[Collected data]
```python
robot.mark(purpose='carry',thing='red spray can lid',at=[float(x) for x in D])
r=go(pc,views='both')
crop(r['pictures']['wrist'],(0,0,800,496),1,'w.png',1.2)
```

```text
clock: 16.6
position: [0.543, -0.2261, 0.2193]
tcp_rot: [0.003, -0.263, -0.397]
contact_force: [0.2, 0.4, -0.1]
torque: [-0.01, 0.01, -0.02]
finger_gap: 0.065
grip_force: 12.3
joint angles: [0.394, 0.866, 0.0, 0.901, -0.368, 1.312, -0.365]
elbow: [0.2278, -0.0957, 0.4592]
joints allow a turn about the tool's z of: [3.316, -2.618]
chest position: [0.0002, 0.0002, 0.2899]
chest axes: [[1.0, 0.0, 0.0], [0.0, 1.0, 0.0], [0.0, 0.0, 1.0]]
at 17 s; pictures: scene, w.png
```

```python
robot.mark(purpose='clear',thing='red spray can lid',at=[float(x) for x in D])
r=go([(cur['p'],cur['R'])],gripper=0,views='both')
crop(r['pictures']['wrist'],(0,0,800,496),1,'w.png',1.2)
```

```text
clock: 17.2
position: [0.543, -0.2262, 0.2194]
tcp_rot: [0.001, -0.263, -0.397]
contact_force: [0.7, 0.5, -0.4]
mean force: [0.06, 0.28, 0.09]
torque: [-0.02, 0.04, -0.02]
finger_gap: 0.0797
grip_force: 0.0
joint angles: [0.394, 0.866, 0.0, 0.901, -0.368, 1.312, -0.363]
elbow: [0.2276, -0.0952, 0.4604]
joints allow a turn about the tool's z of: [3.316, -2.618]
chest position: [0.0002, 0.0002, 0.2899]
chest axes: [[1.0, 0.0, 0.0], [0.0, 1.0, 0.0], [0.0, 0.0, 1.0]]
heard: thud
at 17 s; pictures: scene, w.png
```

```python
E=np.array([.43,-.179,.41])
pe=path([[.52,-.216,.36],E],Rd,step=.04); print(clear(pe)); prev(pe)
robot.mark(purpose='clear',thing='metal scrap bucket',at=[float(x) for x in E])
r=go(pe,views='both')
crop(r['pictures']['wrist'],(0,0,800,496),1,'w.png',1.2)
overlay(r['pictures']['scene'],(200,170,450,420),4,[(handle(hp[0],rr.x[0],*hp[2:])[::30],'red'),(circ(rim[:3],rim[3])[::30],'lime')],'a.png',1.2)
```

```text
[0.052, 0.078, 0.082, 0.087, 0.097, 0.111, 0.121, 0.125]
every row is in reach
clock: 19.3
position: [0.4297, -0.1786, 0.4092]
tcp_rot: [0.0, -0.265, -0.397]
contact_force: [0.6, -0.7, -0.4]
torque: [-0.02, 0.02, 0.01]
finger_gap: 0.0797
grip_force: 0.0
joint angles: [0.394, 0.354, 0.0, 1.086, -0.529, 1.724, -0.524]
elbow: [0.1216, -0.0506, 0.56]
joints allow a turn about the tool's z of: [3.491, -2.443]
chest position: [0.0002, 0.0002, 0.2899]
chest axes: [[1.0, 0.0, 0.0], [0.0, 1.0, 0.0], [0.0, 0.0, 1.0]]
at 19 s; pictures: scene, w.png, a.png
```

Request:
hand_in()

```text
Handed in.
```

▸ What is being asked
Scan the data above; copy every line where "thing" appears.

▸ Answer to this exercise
robot.mark(purpose='carry',thing='red spray can lid',at=[float(x) for x in D])
robot.mark(purpose='clear',thing='red spray can lid',at=[float(x) for x in D])
robot.mark(purpose='clear',thing='metal scrap bucket',at=[float(x) for x in E])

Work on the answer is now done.